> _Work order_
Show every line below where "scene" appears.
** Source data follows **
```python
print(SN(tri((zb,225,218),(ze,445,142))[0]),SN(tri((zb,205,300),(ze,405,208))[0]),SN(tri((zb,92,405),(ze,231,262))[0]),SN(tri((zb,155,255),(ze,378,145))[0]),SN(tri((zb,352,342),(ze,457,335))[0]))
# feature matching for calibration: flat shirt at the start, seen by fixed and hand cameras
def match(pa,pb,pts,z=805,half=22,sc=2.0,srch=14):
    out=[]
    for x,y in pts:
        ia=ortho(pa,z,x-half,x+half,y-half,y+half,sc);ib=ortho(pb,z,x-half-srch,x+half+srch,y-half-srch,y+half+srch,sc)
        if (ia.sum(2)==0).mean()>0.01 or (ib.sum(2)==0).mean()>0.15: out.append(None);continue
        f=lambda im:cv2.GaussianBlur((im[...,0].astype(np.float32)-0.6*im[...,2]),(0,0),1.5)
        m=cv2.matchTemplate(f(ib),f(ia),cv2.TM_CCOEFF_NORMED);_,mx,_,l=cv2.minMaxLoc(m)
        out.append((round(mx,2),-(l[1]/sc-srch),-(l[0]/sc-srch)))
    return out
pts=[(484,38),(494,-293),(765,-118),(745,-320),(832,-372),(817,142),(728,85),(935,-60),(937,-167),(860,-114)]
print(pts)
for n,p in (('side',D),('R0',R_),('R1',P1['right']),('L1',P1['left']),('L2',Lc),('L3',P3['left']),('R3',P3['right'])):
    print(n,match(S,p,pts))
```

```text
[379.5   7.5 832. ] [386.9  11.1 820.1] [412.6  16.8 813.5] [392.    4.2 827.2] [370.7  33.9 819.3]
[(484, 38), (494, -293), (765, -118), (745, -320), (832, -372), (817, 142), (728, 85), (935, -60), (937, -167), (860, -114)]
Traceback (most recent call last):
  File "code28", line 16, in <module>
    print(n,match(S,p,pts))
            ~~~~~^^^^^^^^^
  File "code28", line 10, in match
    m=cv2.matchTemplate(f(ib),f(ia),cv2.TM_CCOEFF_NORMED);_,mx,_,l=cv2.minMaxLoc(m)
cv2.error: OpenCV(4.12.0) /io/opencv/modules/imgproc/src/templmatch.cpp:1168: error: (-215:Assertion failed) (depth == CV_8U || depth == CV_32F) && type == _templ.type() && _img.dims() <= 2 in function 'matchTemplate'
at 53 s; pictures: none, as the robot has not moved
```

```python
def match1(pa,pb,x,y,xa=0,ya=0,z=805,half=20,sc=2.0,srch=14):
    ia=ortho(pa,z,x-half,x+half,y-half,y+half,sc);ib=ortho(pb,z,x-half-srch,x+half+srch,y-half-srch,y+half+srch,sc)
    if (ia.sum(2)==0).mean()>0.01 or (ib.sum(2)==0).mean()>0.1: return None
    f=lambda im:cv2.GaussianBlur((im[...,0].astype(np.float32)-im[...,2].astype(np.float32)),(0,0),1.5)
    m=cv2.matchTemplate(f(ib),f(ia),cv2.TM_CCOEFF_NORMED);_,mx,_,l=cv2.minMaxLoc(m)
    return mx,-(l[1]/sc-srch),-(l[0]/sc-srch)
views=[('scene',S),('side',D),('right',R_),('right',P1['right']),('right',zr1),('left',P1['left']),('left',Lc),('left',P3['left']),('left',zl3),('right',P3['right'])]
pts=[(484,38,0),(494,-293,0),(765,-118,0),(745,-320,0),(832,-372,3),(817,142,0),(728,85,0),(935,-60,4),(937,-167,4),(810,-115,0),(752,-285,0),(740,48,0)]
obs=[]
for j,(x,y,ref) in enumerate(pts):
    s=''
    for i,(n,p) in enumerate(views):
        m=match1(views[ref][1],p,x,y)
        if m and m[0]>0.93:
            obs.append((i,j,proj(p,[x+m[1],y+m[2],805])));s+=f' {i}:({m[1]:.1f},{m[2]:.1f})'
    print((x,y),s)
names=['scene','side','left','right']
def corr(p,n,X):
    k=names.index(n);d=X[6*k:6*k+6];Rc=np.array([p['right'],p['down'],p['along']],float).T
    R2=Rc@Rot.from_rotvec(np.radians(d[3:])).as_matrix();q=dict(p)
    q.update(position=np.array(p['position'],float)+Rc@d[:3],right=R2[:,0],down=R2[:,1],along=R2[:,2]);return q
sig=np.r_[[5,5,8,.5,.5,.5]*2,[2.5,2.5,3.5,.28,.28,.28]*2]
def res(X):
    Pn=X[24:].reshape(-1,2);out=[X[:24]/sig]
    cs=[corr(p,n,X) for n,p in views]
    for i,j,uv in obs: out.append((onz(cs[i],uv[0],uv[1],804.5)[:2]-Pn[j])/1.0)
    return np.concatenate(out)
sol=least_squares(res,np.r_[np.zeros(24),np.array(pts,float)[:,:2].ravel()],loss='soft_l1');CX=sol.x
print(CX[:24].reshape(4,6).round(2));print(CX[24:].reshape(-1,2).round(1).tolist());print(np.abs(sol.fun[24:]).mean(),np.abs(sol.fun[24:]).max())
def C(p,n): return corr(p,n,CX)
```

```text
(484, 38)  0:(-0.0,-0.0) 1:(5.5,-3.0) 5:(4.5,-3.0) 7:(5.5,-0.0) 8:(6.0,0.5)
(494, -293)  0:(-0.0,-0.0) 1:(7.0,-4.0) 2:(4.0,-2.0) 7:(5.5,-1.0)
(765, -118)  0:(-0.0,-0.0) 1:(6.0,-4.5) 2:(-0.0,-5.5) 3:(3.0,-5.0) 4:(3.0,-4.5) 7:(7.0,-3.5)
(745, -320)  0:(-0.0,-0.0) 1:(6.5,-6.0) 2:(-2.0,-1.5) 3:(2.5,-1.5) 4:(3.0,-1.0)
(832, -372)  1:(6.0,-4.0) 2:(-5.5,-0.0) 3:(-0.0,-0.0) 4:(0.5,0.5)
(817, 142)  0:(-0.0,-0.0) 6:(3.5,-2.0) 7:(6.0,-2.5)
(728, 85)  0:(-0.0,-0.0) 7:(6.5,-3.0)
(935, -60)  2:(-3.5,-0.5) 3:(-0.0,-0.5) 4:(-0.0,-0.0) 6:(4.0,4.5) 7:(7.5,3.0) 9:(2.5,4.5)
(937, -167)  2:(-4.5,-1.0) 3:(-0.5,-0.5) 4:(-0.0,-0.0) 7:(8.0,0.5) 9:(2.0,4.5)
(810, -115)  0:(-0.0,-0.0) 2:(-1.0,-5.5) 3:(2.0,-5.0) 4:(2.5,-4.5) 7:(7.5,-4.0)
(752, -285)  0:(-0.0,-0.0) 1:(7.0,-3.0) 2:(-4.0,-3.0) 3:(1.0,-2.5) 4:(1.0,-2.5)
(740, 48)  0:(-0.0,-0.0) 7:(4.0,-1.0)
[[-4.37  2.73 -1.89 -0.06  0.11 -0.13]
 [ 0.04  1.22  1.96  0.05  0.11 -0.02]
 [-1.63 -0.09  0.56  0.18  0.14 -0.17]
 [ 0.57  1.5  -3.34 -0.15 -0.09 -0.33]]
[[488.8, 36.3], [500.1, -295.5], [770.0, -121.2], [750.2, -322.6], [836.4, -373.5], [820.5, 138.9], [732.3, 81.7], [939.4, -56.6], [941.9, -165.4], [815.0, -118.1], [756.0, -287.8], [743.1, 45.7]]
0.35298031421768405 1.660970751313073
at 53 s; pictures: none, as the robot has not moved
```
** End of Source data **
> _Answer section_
views=[('scene',S),('side',D),('right',R_),('right',P1['right']),('right',zr1),('left',P1['left']),('left',Lc),('left',P3['left']),('left',zl3),('right',P3['right'])]
names=['scene','side','left','right']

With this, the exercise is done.